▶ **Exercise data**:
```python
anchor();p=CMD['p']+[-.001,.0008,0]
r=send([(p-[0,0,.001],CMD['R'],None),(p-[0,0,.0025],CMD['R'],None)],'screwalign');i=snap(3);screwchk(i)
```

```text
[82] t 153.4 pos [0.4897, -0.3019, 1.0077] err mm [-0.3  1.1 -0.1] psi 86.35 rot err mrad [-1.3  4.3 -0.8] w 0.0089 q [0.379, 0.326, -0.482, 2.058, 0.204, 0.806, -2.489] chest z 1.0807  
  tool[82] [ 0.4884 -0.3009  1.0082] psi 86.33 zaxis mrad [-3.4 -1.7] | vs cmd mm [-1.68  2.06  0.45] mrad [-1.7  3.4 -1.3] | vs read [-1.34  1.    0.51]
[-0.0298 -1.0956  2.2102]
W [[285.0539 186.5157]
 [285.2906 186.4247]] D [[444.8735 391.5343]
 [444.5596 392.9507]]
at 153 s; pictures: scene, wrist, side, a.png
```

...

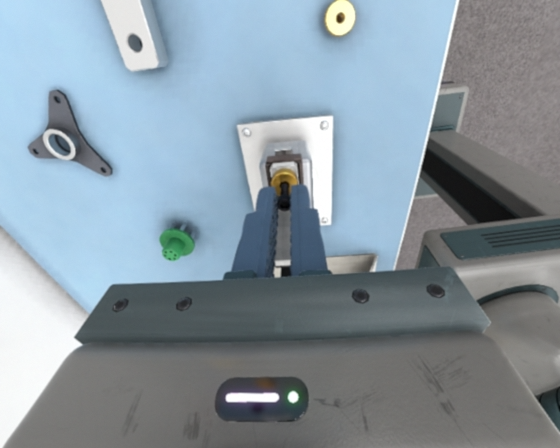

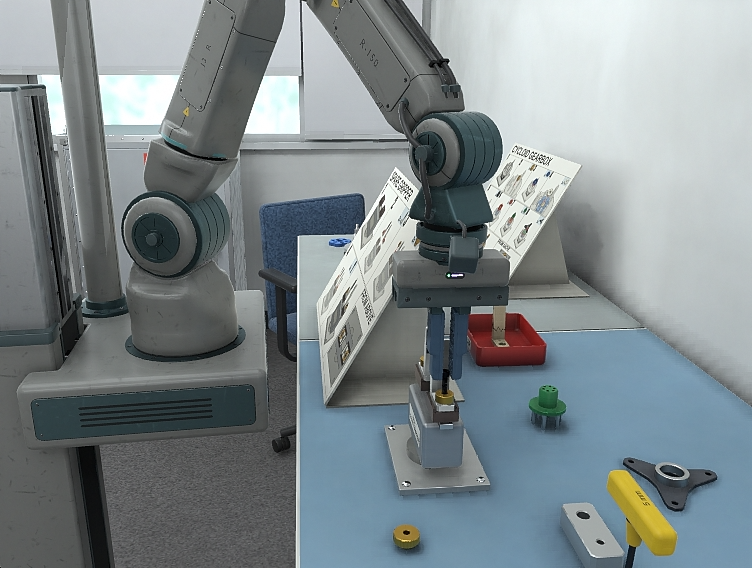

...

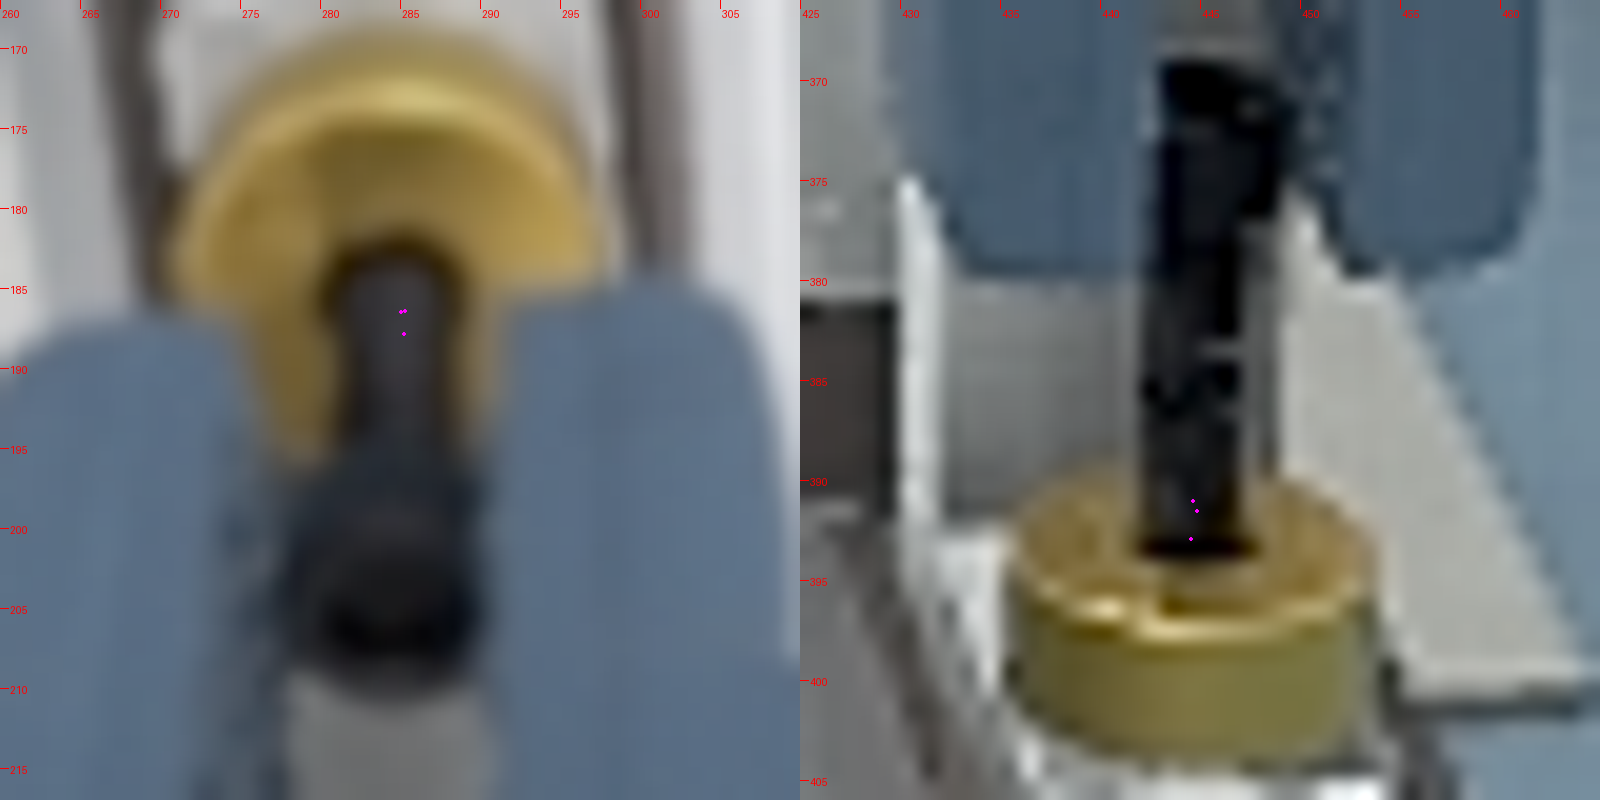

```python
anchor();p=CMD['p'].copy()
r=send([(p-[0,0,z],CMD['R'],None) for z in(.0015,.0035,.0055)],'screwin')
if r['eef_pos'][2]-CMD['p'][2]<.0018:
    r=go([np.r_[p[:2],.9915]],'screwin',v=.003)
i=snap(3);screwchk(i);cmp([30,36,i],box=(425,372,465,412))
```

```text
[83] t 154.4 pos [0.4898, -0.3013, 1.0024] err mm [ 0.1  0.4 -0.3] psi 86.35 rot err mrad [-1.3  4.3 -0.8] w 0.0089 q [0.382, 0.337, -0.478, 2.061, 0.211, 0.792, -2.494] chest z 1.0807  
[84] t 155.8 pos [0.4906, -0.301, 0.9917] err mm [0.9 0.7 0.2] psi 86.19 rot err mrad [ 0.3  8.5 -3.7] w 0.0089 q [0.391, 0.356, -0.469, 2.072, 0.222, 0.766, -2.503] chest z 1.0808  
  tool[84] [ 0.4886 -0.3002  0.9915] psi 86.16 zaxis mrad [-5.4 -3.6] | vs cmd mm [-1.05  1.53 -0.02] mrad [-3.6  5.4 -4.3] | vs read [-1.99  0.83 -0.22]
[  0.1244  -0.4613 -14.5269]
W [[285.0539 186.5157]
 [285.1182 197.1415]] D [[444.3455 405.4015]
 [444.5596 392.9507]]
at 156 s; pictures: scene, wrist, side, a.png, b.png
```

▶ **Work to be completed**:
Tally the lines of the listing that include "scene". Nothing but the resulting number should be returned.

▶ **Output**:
2